The 1954 Belgian Grand Prix was a Formula One motor race held at Spa-Francorchamps on 20 June 1954. It was race 3 of 9 in the 1954 World Championship of Drivers. The 36-lap race was won by Maserati driver Juan Manuel Fangio after he started from pole position. Maurice Trintignant finished second for the Ferrari team with Fangio's teammate Stirling Moss in third.

== Background ==

The opening race of the 1954 Formula One season was held in Argentina in January and won by Juan Manuel Fangio driving a Maserati. The second race that counted towards the year's World Championship of Drivers, the 1954 Indianapolis 500, was, as in the years before, not attended by the European drivers (and won for the second time by Bill Vukovich). After the cancellation of the Dutch Grand Prix at Zandvoort, the Belgian Grand Prix was the season's first championship race on European soil, held five months after the season opener.

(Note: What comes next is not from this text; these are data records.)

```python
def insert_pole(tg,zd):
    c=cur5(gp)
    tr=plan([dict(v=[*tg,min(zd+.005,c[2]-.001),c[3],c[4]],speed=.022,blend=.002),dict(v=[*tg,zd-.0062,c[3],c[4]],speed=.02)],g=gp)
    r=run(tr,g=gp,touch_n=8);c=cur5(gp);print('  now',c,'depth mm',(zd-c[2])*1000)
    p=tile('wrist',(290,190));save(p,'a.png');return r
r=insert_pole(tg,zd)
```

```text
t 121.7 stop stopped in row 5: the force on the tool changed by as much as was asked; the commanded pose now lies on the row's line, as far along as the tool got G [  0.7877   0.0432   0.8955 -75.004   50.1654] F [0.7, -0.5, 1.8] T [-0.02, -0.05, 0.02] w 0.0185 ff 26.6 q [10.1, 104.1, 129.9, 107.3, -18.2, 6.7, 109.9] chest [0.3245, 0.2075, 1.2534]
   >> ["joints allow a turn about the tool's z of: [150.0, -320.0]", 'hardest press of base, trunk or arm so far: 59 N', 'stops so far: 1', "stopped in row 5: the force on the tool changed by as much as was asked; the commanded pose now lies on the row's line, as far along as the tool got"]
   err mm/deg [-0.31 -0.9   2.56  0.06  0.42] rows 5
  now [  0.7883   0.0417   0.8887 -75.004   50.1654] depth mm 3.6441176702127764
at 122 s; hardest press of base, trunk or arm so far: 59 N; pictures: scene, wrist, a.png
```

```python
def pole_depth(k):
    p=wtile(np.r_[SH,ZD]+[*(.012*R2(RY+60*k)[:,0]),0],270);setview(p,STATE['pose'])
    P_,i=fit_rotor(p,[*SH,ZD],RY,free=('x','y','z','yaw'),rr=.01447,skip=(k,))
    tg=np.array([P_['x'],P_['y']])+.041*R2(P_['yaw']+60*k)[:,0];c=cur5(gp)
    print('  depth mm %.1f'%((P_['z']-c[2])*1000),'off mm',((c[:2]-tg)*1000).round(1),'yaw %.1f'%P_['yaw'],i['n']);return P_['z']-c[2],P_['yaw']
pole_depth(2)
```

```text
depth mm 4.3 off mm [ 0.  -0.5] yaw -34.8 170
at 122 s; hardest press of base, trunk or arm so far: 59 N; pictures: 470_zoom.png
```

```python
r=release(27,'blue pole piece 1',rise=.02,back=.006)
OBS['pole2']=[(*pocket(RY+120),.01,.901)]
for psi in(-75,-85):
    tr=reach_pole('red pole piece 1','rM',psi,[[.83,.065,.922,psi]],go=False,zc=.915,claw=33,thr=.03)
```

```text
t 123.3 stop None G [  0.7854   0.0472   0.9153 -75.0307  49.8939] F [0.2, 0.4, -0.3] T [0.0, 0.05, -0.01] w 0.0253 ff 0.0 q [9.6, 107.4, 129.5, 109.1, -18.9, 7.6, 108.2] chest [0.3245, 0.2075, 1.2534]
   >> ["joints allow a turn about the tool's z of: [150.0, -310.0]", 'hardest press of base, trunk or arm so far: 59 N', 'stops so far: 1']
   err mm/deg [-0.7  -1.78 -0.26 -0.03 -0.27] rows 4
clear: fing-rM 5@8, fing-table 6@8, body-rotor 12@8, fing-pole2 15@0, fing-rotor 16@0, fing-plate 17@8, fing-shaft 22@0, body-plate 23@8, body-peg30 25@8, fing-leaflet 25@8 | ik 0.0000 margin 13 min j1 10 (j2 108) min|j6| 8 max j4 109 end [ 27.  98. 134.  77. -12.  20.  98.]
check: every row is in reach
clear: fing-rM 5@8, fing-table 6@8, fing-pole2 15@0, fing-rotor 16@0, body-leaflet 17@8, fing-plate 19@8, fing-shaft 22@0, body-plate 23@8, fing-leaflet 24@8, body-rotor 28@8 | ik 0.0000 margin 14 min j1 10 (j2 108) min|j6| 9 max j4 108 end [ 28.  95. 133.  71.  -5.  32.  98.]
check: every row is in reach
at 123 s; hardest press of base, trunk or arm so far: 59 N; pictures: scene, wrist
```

While most of the other drivers had competed in the various non-championship races, it was the first appearance of the season in Europe for Fangio, the championship leader. Fangio had signed with the Mercedes team for the season, but since their new car was not finished in time for the Francorchamps race, he competed in the Maserati 250F as he did at his home Grand Prix. Alongside him in the Maserati team were compatriot Onofre Marimón and Italian Sergio Mantovani, while Stirling Moss, Prince Bira and Roberto Mieres entered Maseratis for private teams.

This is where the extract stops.